Inspect the entire underbody for damage, and rectify paint blemishes.

Every 12,000 miles, fit a new oil filler cap/filter assembly.

Every 12,000 miles (on later models), check/clean the crankcase breather.

Every 12,000 miles, check engine compression readings.

Every 12,000 miles, assess wear in the hub bearings.

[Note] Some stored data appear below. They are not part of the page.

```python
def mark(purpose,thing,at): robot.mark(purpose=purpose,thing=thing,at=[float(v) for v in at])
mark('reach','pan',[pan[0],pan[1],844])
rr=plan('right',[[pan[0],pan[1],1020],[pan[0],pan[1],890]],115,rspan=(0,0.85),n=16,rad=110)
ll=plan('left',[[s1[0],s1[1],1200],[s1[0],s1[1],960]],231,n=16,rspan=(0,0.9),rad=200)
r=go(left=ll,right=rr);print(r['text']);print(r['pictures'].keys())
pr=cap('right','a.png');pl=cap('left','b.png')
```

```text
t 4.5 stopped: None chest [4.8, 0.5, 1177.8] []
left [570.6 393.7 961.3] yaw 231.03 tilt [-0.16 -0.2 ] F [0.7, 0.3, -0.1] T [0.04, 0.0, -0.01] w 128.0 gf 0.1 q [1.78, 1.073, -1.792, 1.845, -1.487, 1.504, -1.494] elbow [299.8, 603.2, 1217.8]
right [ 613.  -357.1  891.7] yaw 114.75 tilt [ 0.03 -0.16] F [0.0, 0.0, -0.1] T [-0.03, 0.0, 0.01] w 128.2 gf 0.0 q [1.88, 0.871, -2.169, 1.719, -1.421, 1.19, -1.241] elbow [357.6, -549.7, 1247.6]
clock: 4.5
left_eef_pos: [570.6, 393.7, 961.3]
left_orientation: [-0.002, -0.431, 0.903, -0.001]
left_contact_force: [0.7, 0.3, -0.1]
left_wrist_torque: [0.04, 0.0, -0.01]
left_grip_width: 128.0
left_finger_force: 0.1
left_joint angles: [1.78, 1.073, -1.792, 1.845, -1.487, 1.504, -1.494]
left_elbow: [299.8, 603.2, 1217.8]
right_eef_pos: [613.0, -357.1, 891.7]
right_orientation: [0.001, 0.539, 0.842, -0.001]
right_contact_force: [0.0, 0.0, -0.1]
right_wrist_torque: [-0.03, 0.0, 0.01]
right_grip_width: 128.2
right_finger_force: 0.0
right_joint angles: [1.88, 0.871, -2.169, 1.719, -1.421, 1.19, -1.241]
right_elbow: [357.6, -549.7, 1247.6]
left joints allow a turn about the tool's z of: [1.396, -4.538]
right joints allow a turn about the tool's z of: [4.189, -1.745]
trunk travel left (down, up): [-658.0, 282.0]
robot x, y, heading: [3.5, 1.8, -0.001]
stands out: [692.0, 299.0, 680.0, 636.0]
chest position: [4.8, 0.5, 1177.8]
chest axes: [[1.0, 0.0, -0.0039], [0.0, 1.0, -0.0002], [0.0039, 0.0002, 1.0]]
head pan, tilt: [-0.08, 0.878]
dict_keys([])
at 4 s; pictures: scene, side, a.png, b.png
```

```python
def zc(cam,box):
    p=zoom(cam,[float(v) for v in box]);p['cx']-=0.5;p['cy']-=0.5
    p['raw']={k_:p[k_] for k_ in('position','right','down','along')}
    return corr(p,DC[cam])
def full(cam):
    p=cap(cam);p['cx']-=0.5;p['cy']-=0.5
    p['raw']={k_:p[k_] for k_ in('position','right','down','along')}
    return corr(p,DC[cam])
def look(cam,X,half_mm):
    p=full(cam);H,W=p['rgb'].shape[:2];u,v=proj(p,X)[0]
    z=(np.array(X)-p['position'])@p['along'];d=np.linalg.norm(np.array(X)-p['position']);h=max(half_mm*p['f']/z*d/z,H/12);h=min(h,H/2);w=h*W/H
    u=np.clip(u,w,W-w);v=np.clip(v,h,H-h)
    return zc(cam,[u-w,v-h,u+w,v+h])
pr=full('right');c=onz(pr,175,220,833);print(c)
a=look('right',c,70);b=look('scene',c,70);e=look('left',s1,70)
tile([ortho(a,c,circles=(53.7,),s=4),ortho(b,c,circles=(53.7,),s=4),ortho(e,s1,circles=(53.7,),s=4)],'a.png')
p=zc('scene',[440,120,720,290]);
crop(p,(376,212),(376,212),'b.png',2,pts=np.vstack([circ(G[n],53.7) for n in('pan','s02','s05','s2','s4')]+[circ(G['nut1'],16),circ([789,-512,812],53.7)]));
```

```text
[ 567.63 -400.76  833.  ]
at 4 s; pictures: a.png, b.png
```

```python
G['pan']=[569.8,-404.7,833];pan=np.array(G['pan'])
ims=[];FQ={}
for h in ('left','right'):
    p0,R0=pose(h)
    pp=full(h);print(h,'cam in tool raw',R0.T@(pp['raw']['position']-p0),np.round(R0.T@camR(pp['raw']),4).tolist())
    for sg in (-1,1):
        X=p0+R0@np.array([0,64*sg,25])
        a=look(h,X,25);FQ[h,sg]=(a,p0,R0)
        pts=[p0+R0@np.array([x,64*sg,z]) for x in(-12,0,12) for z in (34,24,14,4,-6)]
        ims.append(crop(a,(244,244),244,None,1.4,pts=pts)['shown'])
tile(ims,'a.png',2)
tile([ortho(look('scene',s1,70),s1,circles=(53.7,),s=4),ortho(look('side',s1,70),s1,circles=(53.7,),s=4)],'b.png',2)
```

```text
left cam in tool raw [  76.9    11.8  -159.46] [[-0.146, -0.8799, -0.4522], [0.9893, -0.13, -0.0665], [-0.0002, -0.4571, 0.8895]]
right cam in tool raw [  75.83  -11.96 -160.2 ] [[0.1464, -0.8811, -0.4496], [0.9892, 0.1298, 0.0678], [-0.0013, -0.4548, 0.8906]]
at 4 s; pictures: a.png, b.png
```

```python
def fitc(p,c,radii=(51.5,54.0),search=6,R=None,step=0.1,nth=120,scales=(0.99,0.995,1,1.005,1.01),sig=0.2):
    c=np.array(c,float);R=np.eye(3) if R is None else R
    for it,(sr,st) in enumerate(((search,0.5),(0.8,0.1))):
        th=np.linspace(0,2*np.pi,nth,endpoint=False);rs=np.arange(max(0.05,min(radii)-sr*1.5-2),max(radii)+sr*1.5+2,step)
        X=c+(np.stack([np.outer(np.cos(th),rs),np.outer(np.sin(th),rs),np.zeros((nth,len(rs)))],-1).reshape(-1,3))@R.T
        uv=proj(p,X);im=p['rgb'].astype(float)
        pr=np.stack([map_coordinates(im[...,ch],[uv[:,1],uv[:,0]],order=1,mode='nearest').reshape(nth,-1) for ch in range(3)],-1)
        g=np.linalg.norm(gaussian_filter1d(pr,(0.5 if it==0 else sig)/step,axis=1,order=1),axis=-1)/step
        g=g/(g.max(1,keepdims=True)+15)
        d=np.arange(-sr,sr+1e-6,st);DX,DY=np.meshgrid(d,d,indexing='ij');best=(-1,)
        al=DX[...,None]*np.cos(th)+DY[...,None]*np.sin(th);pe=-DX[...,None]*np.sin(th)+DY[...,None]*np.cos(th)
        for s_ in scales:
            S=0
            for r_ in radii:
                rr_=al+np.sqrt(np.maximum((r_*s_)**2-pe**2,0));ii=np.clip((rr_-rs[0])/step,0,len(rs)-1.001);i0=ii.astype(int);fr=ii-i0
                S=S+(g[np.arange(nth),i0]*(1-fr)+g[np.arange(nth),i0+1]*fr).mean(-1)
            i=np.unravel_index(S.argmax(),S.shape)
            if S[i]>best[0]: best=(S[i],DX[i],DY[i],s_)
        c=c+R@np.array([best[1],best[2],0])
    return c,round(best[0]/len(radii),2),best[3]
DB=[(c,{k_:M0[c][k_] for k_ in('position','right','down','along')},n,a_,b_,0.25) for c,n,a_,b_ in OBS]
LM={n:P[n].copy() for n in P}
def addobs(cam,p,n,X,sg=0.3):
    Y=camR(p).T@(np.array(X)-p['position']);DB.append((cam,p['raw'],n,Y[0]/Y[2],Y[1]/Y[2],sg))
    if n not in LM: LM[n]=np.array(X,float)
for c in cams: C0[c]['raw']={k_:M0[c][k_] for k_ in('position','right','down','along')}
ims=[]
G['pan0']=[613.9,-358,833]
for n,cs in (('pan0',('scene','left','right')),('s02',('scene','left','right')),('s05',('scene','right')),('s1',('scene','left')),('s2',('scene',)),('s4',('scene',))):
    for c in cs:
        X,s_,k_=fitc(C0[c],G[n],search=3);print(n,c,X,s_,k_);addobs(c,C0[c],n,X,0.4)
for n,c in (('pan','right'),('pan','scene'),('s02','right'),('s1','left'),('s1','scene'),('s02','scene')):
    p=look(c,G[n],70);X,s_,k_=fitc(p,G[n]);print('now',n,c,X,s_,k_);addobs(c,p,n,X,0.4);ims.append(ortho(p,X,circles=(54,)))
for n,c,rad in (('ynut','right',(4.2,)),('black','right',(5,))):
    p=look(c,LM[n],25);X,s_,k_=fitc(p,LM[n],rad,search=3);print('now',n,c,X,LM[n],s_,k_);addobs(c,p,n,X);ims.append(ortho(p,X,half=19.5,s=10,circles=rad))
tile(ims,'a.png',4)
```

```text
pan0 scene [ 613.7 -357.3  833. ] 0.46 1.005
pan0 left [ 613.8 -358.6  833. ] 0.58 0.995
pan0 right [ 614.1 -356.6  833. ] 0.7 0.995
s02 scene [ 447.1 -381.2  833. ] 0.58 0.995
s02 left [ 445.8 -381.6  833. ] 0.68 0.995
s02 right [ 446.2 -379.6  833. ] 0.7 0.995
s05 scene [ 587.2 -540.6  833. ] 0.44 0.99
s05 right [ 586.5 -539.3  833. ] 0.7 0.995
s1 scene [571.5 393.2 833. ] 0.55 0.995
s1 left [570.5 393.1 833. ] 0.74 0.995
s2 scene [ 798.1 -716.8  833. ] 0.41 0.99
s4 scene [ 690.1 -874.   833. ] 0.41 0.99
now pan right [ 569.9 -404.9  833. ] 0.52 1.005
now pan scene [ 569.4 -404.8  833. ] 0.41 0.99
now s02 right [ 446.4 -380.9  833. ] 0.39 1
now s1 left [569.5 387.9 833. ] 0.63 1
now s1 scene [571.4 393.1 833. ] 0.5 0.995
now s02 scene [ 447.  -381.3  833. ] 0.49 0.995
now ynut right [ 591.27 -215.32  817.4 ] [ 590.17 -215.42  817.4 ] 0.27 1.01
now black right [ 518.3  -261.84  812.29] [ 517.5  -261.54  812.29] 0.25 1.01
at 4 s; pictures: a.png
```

Every 12,000 miles, examine the springs for damage and shock absorbers for deterioration/leaks.

Best Mods

  • Where do you start and end with an MGB? There’s so much you can do given the budget but the most cost effective upgrade is a thorough service and tune up!
  • Converting to modern telescopic dampers is a costly but effective tweak even if they make the ride a lot firmer. If funds allow, the complete front end of the MGB RV8 is best plus it means modern brakes too.
  • Remember, 1977-onwards rubber bumper cars had front/rear anti roll bars fitted, which may cut down roll but only earlier raised spring set up. Beware, this low cost mod may lead to car becoming too twitchy with standard spec suspensions (speak to a specialist) n The inherent heavy and strong self-centering steering action is due to excessive castor angles, dialled in when the MG ran on crossply tyres. Kits are available to change this and it makes the car much easier to drive.
  • The B-Series is very tuneable and there’s lots of mods around; better breathing (gas flowed head, rejetted carbs and tuned exhaust manifold) is the first step. The engine can even be stretched to 2.1-litres.
  • Overdrive works well but fitting Ford Sierra transmission (typically £1500 as a kit) is more user friendly plus has superior ‘intermediates’ to compensate for nasty second/third gap found on standard transmissions.

Top Tips

  • The front suspension requires regular lubrication to keep the swivels in good order but surprisingly few do it properly. It should be done with the weight off the car, making sure to push all the old lube out. Speak to a specialist for advice on the best lubricant to use (some experts vary on their choice).
  • Lever arm dampers are fairly prone to losing their performance early, especially cheap recon units. Although only a short term solution, on types that can be refilled (or even re-valved), you can substitute old oil with thicker stuff to renew their effectiveness; ‘bounce’ on car’s corners to push old oil out first.
  • Tappety engines are a way of B-Series engine life, which is usually caused by a worn rocker shaft rather than the cam followers (lower down in engine).
  • Oil leak at the front of the engine near the thermostat housing? Looks odd but yes, it is coming from there! The remedy is to remove and clean the area, using joining sealant upon reassembly.
  • Transmissions can be noisy but soldier on regardless. On overdrives, if it’s reluctant to work, check the oil level rather than look for electrical fault first of all.
  • Noisy rear suspension? It’s not unknown for the half elliptic rear springs to chatter away caused by slackening clamps. Check them.
  • If using second-hand suspension components, bear in mind that the GT ran on stiffer springs, so buy in sets to avoid a mis-match.
  • Rear mounted battery location means power drop to the starter, especially if the connections are old and tired. Check and makes sure they are A1, especially the earths and consider renewing with heavier duty cable.
  • MGB heaters won’t burn you! And after the coldest snap for 13 years you can improve yours by renewing the thermostat and fitting a 88 Centigrade type. The engine is rather over-fanned; ditch it for electric one.
  • Engine and gearbox mountings can wear/fail quickly leading to strange engine knocking (unit can rock excessively on start up) and lead to clutch judder.